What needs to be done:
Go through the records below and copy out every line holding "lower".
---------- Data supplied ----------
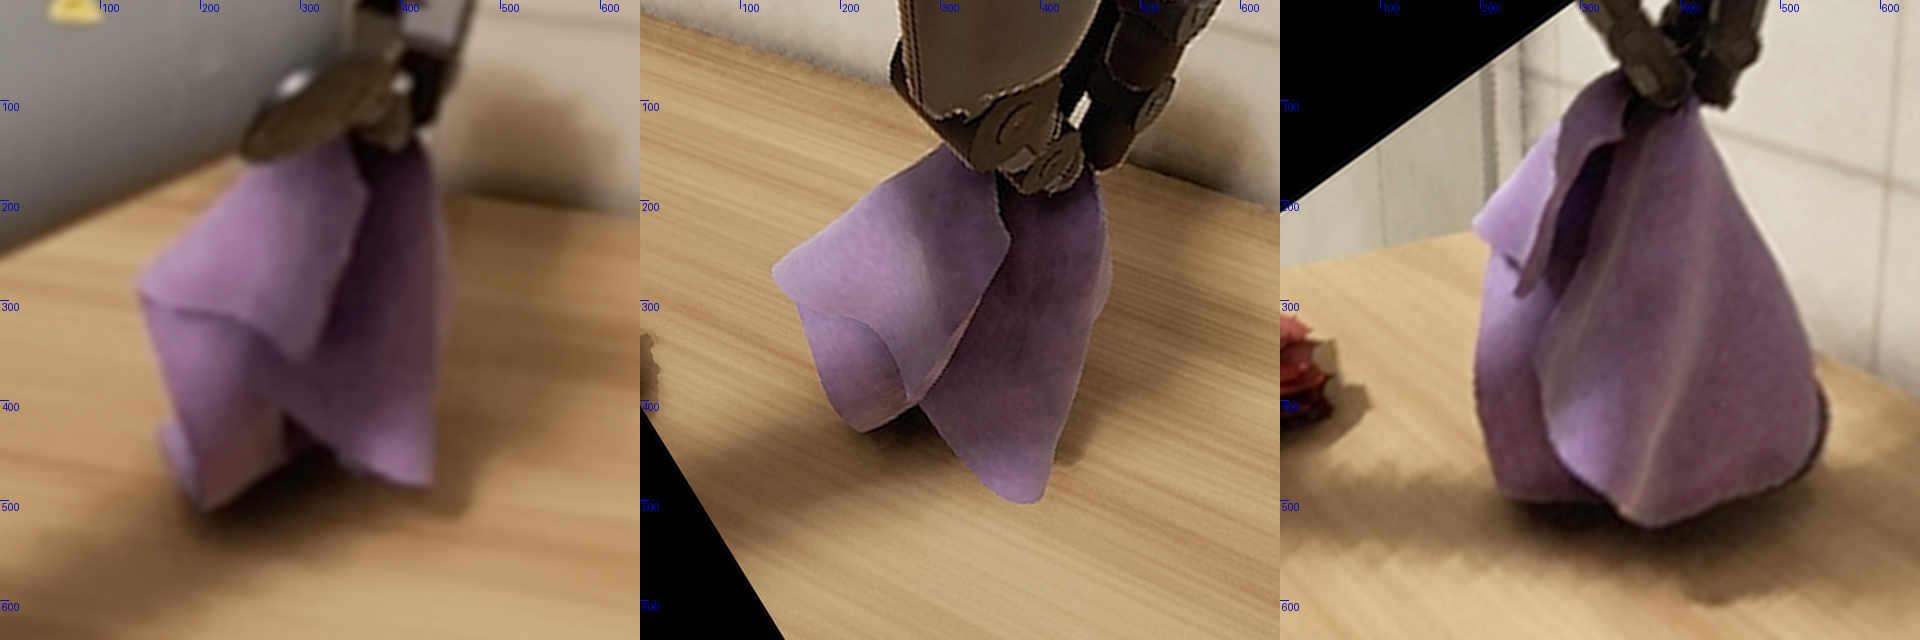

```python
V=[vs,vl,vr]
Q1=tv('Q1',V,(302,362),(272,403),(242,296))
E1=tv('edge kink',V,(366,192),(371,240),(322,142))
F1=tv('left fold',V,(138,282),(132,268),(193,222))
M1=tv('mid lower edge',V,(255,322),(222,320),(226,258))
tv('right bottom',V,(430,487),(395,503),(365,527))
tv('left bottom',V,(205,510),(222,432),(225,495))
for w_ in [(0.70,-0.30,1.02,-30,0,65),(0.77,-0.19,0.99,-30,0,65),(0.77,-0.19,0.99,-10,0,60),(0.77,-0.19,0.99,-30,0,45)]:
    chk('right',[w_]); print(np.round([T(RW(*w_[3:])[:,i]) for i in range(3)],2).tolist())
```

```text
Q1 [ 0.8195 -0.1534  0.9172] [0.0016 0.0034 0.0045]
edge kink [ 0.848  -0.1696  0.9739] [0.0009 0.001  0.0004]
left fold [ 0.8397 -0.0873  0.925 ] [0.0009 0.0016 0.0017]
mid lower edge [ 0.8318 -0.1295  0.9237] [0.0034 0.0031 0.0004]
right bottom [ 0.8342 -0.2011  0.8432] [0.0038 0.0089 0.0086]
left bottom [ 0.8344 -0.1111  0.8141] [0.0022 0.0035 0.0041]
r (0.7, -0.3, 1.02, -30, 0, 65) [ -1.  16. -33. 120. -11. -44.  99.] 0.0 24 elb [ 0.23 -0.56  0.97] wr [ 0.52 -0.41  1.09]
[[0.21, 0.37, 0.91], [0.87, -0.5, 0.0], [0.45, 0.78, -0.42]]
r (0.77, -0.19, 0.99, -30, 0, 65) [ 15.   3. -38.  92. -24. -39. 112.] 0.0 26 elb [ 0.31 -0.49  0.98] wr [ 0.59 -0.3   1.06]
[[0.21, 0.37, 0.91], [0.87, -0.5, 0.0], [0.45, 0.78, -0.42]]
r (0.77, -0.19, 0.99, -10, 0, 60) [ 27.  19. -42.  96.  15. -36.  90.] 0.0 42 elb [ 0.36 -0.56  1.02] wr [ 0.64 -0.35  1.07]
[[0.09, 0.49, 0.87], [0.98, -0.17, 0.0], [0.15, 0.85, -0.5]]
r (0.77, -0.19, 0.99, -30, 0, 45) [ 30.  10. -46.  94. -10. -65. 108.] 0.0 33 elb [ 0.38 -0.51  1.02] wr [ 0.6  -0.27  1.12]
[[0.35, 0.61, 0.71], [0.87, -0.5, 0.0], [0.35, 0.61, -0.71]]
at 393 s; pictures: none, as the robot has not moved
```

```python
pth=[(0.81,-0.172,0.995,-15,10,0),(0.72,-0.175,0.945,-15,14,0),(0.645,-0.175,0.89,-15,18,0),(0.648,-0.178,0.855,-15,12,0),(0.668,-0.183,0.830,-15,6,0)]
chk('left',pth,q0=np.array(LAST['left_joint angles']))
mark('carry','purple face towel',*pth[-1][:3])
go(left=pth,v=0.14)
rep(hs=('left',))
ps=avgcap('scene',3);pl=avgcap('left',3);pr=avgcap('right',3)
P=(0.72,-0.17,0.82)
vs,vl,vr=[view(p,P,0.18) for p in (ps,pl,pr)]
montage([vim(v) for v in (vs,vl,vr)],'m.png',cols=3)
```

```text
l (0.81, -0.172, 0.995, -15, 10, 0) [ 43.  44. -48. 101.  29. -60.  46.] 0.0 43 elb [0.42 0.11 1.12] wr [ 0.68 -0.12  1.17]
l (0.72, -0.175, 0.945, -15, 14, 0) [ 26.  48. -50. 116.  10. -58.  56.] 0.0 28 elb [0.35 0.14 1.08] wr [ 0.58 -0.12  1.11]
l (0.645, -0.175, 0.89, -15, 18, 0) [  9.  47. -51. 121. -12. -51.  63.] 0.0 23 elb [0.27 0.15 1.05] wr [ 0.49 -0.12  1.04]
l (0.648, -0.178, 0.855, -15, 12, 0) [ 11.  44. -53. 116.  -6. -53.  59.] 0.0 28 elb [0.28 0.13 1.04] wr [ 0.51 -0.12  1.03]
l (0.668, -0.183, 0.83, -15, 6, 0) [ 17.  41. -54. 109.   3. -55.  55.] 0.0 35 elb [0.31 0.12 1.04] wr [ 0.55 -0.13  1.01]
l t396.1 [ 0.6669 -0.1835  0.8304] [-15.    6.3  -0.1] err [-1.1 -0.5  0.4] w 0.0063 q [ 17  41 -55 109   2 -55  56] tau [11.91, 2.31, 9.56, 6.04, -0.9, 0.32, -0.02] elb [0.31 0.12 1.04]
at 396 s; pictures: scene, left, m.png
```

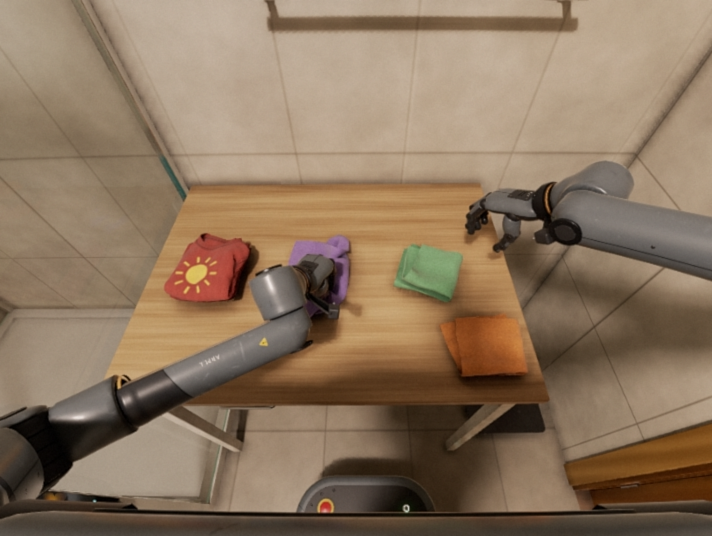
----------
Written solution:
M1=tv('mid lower edge',V,(255,322),(222,320),(226,258))
mid lower edge [ 0.8318 -0.1295  0.9237] [0.0034 0.0031 0.0004]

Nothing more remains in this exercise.